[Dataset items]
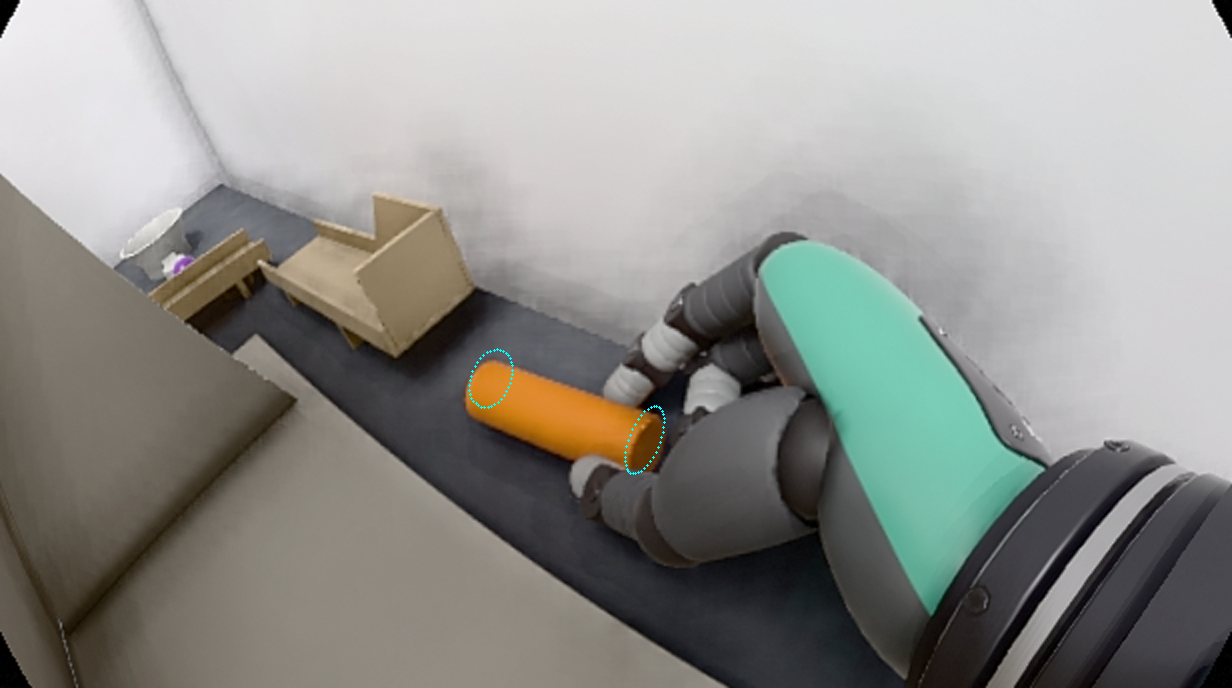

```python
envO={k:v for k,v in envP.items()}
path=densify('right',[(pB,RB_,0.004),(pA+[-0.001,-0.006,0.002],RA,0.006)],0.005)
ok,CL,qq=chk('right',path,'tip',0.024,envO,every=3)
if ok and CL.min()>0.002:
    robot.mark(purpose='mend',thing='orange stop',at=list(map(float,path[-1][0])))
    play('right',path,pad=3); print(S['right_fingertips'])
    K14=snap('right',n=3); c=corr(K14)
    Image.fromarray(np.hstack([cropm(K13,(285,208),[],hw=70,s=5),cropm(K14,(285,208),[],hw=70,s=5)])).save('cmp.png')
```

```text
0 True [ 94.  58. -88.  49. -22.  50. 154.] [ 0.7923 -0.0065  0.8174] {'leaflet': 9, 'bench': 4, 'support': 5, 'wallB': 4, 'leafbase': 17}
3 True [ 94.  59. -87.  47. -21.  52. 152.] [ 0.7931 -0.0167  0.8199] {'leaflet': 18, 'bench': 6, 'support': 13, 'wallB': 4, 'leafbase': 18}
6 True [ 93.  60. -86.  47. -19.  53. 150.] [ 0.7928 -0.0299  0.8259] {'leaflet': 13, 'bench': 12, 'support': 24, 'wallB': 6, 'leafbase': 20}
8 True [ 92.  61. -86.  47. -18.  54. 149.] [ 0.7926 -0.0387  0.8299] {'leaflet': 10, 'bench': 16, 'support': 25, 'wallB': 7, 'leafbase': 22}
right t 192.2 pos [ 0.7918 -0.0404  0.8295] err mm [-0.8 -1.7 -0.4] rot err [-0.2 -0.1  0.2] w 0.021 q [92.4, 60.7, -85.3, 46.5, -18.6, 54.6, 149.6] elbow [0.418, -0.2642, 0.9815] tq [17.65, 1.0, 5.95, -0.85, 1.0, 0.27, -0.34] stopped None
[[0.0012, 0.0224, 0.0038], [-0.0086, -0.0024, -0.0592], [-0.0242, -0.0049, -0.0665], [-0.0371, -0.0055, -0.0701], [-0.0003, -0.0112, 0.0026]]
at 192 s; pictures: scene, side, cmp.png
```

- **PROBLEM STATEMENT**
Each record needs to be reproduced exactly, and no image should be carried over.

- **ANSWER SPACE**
```python
envO={k:v for k,v in envP.items()}
path=densify('right',[(pB,RB_,0.004),(pA+[-0.001,-0.006,0.002],RA,0.006)],0.005)
ok,CL,qq=chk('right',path,'tip',0.024,envO,every=3)
if ok and CL.min()>0.002:
    robot.mark(purpose='mend',thing='orange stop',at=list(map(float,path[-1][0])))
    play('right',path,pad=3); print(S['right_fingertips'])
    K14=snap('right',n=3); c=corr(K14)
    Image.fromarray(np.hstack([cropm(K13,(285,208),[],hw=70,s=5),cropm(K14,(285,208),[],hw=70,s=5)])).save('cmp.png')
```

```text
0 True [ 94.  58. -88.  49. -22.  50. 154.] [ 0.7923 -0.0065  0.8174] {'leaflet': 9, 'bench': 4, 'support': 5, 'wallB': 4, 'leafbase': 17}
3 True [ 94.  59. -87.  47. -21.  52. 152.] [ 0.7931 -0.0167  0.8199] {'leaflet': 18, 'bench': 6, 'support': 13, 'wallB': 4, 'leafbase': 18}
6 True [ 93.  60. -86.  47. -19.  53. 150.] [ 0.7928 -0.0299  0.8259] {'leaflet': 13, 'bench': 12, 'support': 24, 'wallB': 6, 'leafbase': 20}
8 True [ 92.  61. -86.  47. -18.  54. 149.] [ 0.7926 -0.0387  0.8299] {'leaflet': 10, 'bench': 16, 'support': 25, 'wallB': 7, 'leafbase': 22}
right t 192.2 pos [ 0.7918 -0.0404  0.8295] err mm [-0.8 -1.7 -0.4] rot err [-0.2 -0.1  0.2] w 0.021 q [92.4, 60.7, -85.3, 46.5, -18.6, 54.6, 149.6] elbow [0.418, -0.2642, 0.9815] tq [17.65, 1.0, 5.95, -0.85, 1.0, 0.27, -0.34] stopped None
[[0.0012, 0.0224, 0.0038], [-0.0086, -0.0024, -0.0592], [-0.0242, -0.0049, -0.0665], [-0.0371, -0.0055, -0.0701], [-0.0003, -0.0112, 0.0026]]
at 192 s; pictures: scene, side, cmp.png
```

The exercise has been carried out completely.